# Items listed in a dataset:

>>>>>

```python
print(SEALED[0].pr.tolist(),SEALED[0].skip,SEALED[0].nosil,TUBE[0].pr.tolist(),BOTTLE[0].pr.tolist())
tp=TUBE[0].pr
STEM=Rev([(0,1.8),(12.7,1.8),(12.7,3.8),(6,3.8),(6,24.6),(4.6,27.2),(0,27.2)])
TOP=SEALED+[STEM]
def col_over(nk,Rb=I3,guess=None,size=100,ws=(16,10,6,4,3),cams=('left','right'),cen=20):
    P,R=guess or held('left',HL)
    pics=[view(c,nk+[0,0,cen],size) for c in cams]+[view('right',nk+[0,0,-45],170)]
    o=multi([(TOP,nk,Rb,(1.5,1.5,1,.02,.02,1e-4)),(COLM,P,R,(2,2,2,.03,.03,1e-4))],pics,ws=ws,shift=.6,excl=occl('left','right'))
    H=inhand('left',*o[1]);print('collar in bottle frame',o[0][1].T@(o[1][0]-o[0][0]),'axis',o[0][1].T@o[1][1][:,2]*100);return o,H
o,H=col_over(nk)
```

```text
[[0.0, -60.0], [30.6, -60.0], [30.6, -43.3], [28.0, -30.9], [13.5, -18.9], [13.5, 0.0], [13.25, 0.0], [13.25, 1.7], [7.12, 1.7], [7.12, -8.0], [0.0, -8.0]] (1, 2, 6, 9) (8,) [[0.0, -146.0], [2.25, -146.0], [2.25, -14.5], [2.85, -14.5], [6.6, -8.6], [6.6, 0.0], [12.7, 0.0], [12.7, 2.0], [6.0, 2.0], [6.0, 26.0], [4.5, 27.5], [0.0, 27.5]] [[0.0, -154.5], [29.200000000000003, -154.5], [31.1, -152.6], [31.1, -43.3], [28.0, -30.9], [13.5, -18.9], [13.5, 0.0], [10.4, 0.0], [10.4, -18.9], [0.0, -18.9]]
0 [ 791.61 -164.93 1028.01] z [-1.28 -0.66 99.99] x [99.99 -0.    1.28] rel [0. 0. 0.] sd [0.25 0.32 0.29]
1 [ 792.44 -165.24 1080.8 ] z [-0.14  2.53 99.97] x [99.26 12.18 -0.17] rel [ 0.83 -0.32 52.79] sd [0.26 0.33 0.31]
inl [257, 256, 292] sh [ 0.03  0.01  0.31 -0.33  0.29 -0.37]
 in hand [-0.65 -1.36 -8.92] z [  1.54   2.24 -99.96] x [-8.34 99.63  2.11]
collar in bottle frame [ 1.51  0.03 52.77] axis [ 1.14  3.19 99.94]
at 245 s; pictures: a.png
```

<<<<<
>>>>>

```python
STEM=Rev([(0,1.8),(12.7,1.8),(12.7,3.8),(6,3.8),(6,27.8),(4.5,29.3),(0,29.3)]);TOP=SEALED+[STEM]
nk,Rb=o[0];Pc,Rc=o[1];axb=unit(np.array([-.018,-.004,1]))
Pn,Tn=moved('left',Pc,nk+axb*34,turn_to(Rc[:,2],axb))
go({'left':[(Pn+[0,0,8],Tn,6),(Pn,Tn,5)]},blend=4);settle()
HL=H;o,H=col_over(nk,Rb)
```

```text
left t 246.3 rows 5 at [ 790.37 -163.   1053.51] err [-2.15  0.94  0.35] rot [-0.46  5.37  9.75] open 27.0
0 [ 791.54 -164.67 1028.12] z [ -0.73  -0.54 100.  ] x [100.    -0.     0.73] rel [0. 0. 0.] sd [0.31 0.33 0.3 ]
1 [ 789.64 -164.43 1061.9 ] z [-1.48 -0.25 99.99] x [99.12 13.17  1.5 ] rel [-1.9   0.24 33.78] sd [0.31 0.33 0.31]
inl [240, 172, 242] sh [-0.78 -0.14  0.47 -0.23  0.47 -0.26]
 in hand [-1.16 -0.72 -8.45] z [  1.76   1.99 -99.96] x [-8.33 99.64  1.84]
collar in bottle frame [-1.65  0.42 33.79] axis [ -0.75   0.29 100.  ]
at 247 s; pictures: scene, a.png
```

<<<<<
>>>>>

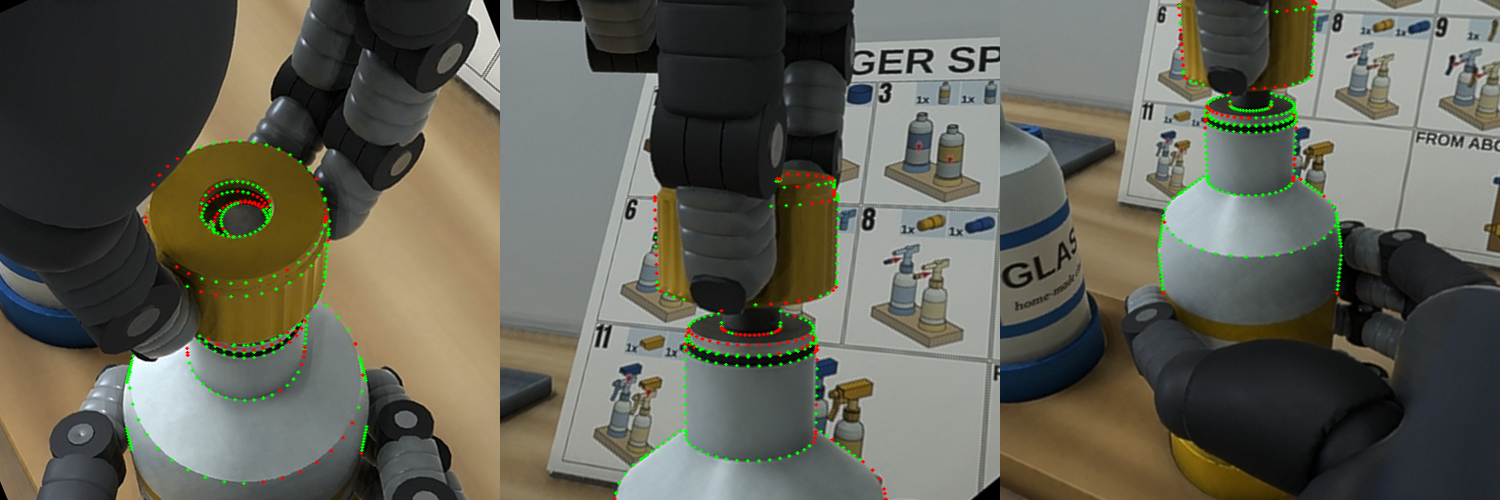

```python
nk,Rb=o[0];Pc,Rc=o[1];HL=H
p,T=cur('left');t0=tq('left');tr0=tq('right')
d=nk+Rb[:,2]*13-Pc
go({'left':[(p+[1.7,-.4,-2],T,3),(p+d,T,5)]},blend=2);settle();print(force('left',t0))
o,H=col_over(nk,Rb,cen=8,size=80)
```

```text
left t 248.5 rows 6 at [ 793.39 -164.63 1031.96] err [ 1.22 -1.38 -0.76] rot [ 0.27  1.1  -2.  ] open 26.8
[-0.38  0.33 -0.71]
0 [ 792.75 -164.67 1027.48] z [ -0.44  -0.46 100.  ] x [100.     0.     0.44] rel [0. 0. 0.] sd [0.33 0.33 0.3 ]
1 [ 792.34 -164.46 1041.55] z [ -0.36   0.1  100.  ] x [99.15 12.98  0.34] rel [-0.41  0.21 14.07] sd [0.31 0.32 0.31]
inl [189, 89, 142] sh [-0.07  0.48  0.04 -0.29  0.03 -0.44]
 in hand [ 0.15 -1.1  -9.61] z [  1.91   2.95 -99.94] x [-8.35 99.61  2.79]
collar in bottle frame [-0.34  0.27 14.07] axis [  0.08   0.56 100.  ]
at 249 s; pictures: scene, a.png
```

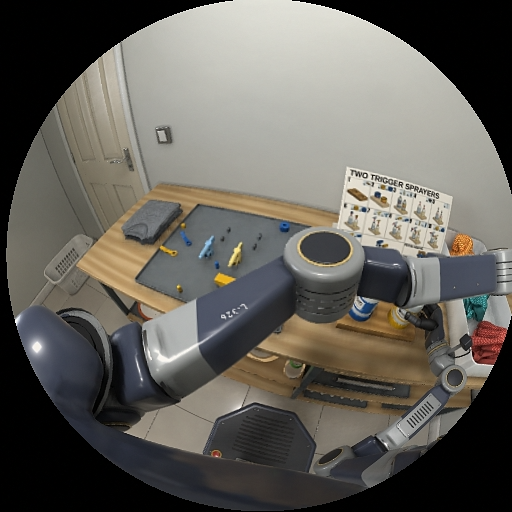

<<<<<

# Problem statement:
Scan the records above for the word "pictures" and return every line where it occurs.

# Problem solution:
at 245 s; pictures: a.png
at 247 s; pictures: scene, a.png
at 249 s; pictures: scene, a.png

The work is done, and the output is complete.